Is BofA’s Misfortune a Result of Poor Decisions or Simply Bad Luck?

Receive free updates on Bank of America Corp news. We’ll send you a myFT Daily Digest email summarizing the latest news every morning. Good morning. This week, we’ve seen strong economic data followed by a bounce in stocks and yields. On Tuesday, it was durable goods orders. Yesterday, it was upwardly revised GDP and falling jobless claims. Based on this trend, we can expect today’s personal consumption spending numbers to be strong as well. The economy is still performing well.

Unhedged will not be publishing on Monday and Tuesday for Independence Day. In the meantime, check out the latest episode of the Unhedged podcast, where Rob and Ethan discuss commercial real estate. A transcript is available for those who prefer written content.

Two years ago, I wrote an article for Unhedged comparing Bank of America and JPMorgan. Both banks had a significant inflow of deposits but decided to use the cash differently. Bank of America invested in mortgage-backed securities and Treasuries, while JPMorgan held onto the cash. BofA’s CEO emphasized that they were not trying to time the market, but rather put the money to work when they were confident. JPMorgan, on the other hand, believed in a robust economic recovery and higher rates, so they chose to hold onto the cash.

Now, two years later, the results of JPMorgan’s decision are evident. Rates have risen, and the cash they held is yielding higher returns than the bonds BofA invested in. As a result, BofA is facing paper losses and criticism from analysts.
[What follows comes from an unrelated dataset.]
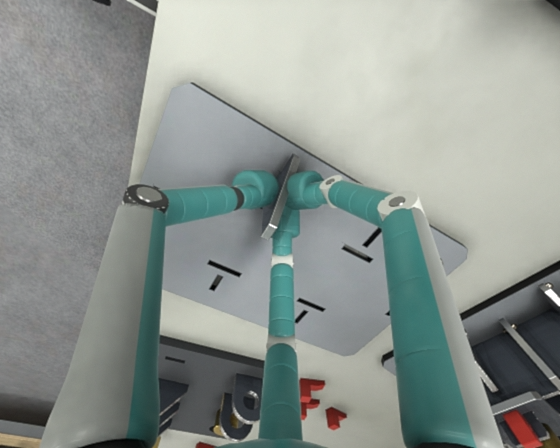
However, BofA argues that they were not trying to outsmart the bond market and were simply looking for acceptable returns in the prevailing market conditions.

BofA’s problem is not permanent. Their securities portfolio is gradually rolling off, and their yield is slowly increasing. However, in the current situation, BofA’s approach to capital allocation may seem unfavorable. It’s important to remember that banking is a long-term game, and the best risk-adjusted returns are measured over an entire economic cycle.
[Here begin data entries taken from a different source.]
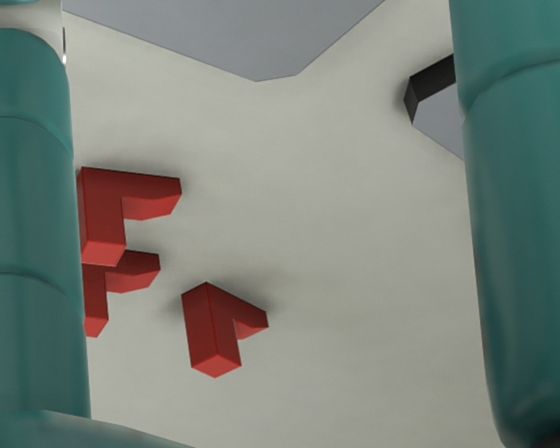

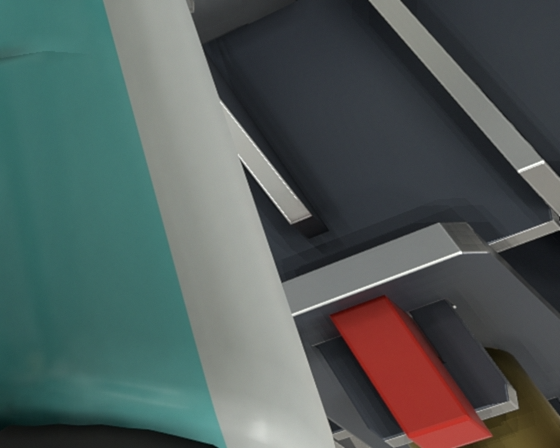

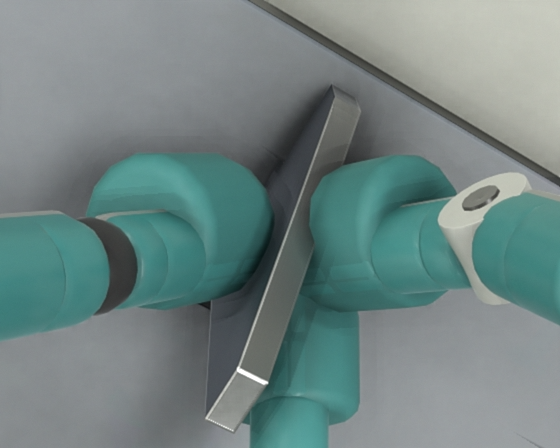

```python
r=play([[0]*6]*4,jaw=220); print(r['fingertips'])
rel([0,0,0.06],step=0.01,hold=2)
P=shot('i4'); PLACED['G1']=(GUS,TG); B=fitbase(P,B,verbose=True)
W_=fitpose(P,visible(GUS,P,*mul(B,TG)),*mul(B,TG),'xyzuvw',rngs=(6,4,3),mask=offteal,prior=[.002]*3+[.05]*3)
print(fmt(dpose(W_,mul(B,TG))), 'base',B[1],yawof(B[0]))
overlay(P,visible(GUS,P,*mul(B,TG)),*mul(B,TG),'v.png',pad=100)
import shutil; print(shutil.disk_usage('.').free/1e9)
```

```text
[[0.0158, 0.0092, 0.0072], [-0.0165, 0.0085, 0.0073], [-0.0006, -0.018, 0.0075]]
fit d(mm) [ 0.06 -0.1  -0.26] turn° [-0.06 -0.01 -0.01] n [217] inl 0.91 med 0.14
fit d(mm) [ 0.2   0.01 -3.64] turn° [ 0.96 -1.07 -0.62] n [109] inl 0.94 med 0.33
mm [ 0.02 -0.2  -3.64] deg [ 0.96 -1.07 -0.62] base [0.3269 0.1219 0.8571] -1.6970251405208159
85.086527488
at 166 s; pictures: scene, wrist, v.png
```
Overall, BofA’s situation may not be ideal, but it’s important to consider the broader context and the bank’s strategy.

Reference

Denial of responsibility! VigourTimes is an automatic aggregator of Global media. In each content, the hyperlink to the primary source is specified. All trademarks belong to their rightful owners, and all materials to their authors. For any complaint, please reach us at – [email protected]. We will take necessary action within 24 hours.
Denial of responsibility! Vigour Times is an automatic aggregator of Global media. In each content, the hyperlink to the primary source is specified. All trademarks belong to their rightful owners, and all materials to their authors. For any complaint, please reach us at – [email protected]. We will take necessary action within 24 hours.